In summary, the utility model preferred embodiment provides a kind of power-supply system and automobile.The power-supply system includes
Battery modules and the heat-transfer device for being regulated and controled to the temperature of the battery modules.The battery modules include multilayer by more
The battery submodule group that individual battery core laid out in parallel is formed.The heat-transfer device includes:The cold part of liquid and heat-conductive assembly.The cold part of liquid is set
Put between adjacent battery submodule group, the cold part of liquid is towards being provided with the heat conduction group on the side of the battery submodule group
Part, the heat-conductive assembly and the sub- module contact of the battery, the heat-conductive assembly are used in the battery submodule group and the liquid
Heat transfer is carried out between cold part.

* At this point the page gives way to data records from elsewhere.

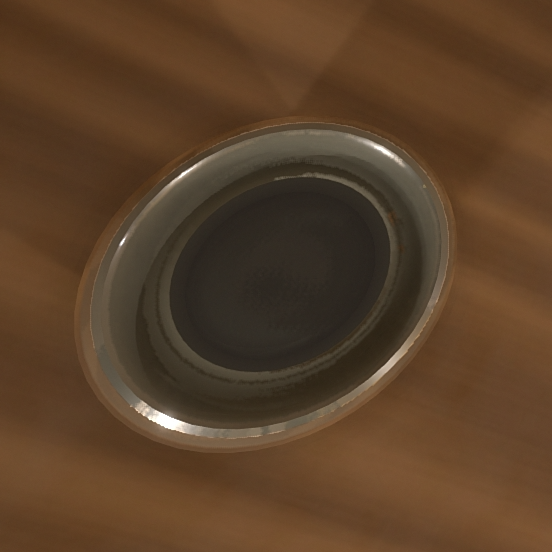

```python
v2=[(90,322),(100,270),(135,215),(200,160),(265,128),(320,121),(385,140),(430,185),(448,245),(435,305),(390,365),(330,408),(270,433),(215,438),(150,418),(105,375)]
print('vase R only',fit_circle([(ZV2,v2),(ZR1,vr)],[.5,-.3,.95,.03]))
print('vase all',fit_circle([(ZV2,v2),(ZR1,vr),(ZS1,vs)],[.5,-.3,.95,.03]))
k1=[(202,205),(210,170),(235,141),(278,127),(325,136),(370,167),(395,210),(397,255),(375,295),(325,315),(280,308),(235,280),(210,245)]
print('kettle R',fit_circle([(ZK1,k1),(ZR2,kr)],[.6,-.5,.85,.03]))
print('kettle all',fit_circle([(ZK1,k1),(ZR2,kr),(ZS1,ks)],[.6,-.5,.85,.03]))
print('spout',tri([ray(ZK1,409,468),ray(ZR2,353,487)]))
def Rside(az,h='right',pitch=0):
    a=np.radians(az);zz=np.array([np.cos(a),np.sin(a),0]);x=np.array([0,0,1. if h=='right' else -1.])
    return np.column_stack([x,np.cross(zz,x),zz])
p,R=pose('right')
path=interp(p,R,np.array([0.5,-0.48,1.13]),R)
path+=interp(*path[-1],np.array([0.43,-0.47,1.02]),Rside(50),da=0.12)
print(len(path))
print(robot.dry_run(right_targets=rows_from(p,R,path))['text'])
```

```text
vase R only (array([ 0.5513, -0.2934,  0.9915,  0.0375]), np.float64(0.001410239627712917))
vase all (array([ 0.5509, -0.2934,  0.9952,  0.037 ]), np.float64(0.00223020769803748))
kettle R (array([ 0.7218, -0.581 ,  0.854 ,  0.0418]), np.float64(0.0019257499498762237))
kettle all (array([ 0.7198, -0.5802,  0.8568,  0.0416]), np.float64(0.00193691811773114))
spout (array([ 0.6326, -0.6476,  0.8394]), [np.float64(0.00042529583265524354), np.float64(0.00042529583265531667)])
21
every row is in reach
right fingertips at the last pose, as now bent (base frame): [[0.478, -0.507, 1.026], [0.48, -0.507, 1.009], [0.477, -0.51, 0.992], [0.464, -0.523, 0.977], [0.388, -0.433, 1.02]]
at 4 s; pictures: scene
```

Thus, by setting heat-transfer device, the temperature difference between multiple battery cores in battery modules can be carried out effective
Control, it can effectively extend the service life of battery modules.
Preferred embodiment of the present utility model is the foregoing is only, is not limited to the utility model, for this
For the technical staff in field, the utility model can have various modifications and variations.It is all in the spirit and principles of the utility model
Within, any modification, equivalent substitution and improvements made etc., it should be included within the scope of protection of the utility model.